The recent uptick in U.S. boots on the ground reportedly is necessary for training, equipping, and supporting the Afghan National Army (ANA). Reports on the progress of this latest of seven or eight attempts since 2001 to create a better Afghan Army are not encouraging. The Washington Post reported in October 2017 that 152 Afghan soldiers brought to the United States for training had gone AWOL.6 Other sources indicate many ANA forces in Afghanistan have taken their weapons and joined the Taliban. That a better army will emerge on this umpteenth rebuilding of the ANA is unlikely. If there is a silver lining, it is this: The United States has come to better understand both its enemy and its allies in Afghanistan over 16 years of interaction.
A way out
Knowing you are waist deep in an unwinnable war does not make it any easier to get out. In the winter of 1778 through the summer of 1779, the British government investigated the stunning defeat of General John Burgoyne’s army at the Battle of Saratoga. During the course of the debates, “returned army officers and generals gave devastating testimonies that the war was unwinnable.”7 One British officer with three years of service in the colonies warned in 1779, “if 50,000 Russians were sent, they could do nothing . . . our posts are too many, and our troops too much detached . . . we are not able to carry on the war offensively.”8
Few U.S. flag officers have openly expressed such despair about the state of affairs in Afghanistan, but also telling is that none are promising a way out anytime soon. This stalemate was reflected in Secretary of Defense James Mattis’s testimony before the Senate Armed Services Committee. When asked about current conditions in Afghanistan, he responded, “We are not winning in Afghanistan right now. And we will correct this as soon as possible.”
As it was for the British by 1779, the war in Afghanistan likely is unwinnable, but the current course of action may be the best option available—at least until the next larger, and more serious, crisis emerges. A new war, a bigger war, one that requires a greater commitment of means, and perhaps even threatens the homeland, likely will be the United States’ way out Afghanistan. The wars with France and Spain beginning in 1779 gave the British reason to finally let go of their colonies.
Britain likely would have wallowed in the American colonies for many more years if the French and Spanish had not given them a reason to cut their losses and find an off-ramp. Thus it will be for the United States; finding a way out of the war in Afghanistan will not occur until a higher threat demands a reassessment of the nation’s strategic priorities. Most likely, the exit will be buried in the noise of a much larger conflict in Asia or the Middle East. Few in the West will take notice, but the irrepressible Pashtun fighters of Afghanistan will take note as their wives weave a new war rug design that commemorates another empire buried in the mountains of the Hindu Kush.

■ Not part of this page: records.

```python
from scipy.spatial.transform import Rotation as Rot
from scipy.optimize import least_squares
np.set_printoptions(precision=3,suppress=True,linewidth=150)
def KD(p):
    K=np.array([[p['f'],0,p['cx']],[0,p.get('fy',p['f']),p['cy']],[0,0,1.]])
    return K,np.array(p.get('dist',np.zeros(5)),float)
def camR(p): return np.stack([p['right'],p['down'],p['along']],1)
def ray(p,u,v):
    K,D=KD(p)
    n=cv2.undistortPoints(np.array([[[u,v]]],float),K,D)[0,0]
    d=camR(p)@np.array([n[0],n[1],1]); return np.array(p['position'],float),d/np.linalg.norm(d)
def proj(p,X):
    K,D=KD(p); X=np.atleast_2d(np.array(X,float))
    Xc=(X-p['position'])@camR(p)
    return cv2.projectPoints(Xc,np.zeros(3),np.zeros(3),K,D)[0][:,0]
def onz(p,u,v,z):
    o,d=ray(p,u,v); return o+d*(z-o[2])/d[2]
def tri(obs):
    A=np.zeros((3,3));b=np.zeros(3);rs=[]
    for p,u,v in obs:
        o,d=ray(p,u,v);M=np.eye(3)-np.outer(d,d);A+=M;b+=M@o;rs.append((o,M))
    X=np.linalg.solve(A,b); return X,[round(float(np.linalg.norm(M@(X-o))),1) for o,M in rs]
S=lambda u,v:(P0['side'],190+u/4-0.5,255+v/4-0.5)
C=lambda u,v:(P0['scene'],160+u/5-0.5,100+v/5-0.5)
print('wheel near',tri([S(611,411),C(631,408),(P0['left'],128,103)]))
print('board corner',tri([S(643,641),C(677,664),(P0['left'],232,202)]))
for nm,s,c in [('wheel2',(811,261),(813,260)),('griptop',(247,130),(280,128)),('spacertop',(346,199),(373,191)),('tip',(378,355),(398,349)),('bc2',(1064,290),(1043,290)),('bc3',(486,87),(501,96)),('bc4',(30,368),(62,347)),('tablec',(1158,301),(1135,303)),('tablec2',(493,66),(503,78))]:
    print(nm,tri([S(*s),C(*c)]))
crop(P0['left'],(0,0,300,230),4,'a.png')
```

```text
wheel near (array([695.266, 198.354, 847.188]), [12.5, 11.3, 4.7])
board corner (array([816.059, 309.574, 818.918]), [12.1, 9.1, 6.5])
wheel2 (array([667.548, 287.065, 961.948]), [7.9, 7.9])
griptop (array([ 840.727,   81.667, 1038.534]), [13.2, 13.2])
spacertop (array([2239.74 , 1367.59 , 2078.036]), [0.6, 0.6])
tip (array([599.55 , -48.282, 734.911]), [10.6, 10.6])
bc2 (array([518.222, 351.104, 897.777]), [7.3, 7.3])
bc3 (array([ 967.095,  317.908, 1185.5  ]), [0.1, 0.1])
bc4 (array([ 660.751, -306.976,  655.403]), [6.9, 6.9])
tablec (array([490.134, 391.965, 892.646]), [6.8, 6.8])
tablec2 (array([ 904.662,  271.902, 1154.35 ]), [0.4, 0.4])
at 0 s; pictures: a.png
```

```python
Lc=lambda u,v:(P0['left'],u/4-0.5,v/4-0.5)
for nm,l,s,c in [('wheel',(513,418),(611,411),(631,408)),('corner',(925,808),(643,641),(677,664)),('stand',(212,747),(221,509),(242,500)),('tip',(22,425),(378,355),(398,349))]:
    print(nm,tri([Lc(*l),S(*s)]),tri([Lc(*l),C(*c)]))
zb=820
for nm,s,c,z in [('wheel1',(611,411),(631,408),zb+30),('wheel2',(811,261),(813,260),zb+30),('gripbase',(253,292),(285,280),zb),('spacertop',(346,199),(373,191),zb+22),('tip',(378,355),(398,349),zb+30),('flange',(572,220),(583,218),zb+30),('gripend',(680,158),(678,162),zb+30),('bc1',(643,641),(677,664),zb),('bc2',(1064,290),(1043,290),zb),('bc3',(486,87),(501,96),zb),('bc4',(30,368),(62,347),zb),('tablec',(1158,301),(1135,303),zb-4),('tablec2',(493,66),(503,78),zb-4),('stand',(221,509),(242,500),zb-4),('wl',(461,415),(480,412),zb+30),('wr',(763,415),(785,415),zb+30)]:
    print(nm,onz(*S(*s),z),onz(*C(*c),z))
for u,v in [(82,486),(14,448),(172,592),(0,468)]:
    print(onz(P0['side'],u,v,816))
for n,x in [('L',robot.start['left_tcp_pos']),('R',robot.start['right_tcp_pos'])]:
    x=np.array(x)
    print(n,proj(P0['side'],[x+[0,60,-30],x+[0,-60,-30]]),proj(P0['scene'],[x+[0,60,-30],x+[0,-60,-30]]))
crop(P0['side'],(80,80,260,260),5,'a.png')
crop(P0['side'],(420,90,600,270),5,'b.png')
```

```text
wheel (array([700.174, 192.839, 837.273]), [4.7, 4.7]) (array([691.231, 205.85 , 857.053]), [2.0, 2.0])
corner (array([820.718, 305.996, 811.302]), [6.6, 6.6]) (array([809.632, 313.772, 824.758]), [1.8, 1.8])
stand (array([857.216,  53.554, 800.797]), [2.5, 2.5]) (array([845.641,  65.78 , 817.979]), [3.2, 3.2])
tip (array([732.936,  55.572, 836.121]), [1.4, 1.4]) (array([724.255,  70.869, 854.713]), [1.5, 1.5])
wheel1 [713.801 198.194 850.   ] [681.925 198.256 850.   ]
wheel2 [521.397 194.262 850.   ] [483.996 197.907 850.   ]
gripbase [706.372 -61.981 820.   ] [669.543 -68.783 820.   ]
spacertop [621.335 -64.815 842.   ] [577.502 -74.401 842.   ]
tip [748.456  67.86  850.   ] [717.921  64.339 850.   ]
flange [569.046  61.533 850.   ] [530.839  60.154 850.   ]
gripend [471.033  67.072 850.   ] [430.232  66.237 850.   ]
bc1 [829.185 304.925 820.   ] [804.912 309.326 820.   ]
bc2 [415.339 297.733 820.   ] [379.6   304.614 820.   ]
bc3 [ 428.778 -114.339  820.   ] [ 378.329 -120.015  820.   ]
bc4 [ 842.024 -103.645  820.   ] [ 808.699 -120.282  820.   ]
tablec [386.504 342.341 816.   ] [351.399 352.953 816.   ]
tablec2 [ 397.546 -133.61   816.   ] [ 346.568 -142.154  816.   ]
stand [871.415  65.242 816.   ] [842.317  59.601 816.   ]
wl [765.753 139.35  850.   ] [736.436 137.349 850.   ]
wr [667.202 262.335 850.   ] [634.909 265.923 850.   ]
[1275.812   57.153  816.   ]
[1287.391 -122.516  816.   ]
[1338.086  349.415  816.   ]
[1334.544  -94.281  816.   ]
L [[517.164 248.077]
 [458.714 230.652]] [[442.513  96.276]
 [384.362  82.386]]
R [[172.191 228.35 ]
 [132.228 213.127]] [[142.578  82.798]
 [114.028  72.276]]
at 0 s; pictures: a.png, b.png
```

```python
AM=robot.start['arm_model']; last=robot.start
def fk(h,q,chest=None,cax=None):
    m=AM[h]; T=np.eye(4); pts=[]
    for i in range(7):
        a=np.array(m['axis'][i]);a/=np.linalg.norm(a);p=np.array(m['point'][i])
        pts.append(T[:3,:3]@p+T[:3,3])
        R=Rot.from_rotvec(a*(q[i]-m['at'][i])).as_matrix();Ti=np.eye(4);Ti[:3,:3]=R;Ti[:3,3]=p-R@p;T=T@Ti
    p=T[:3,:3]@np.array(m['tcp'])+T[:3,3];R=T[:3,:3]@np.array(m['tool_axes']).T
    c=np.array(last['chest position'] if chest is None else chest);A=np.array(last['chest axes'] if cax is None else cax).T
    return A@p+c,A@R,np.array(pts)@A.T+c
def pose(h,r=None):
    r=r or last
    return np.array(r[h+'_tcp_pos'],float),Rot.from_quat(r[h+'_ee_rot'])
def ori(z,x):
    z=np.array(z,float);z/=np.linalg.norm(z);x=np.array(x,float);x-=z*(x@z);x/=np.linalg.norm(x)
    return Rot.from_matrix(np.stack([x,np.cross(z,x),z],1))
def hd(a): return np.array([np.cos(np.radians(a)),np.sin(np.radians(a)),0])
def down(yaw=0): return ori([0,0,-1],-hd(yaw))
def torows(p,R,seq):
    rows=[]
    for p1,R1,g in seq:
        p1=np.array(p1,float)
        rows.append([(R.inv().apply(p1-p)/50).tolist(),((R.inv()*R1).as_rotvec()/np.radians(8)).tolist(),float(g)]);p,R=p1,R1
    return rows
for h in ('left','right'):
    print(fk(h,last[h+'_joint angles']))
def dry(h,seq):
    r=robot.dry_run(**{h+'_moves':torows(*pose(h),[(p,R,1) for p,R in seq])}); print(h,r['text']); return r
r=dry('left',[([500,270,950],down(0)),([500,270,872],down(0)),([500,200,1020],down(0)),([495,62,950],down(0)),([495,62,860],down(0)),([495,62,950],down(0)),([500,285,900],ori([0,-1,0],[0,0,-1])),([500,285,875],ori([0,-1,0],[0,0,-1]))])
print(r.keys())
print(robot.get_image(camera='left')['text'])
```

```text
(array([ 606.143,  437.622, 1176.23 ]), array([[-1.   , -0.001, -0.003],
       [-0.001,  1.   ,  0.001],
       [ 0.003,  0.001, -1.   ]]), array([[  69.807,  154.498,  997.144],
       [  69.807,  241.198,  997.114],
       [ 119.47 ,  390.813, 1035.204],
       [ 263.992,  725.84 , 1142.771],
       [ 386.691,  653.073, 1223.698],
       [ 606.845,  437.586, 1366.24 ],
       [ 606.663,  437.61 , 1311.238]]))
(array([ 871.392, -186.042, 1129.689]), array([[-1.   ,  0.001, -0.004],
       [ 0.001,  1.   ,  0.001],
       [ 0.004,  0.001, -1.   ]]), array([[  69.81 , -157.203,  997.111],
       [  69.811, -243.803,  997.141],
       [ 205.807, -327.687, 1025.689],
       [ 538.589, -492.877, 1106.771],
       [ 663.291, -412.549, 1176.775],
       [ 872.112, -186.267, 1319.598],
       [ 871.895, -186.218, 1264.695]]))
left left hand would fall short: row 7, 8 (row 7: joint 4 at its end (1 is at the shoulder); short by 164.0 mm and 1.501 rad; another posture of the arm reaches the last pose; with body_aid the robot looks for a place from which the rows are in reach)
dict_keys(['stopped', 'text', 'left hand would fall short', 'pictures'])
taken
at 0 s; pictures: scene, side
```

1. President Donald Trump’s speech on his strategy for Afghanistan, 21 August 2017.
2. Gary Berntsen and Ralph Pezzullo, Jawbreaker (New York: Three Rivers Press, 2005), 290.
3. Ibid., 291.
4. LCDR Carlos Oroza, USN, “The President’s Decision for Afghanistan Matters,” Proceedings 143, no. 10 (October 2017), 19.
5. Ink blot, or ink spot, counterinsurgency is based on the idea that counterinsurgency and reconstruction efforts begun in a small number of safe areas will spread outward and eventually merge.
6. Alex Horton, “Some Afghan Troops Training in the U.S. Feared Violence and Corruption at Home. So They Went AWOL,” The Washington Post, 20 October 2017.
7. Andrew Jackson O’Shaughnessy, The Men Who Lost America (New Haven, CT: Yale University Press, 2013), 165.
8. Ibid., 165.
Commander Dolan teaches strategy and war with the Naval War College’s Distance Education program and history as an adjunct professor at the University of Maine. He is a former EP-3E/special mission P-3 naval flight officer and a contributor to USNI News, Proceedings, and Proceedings Today.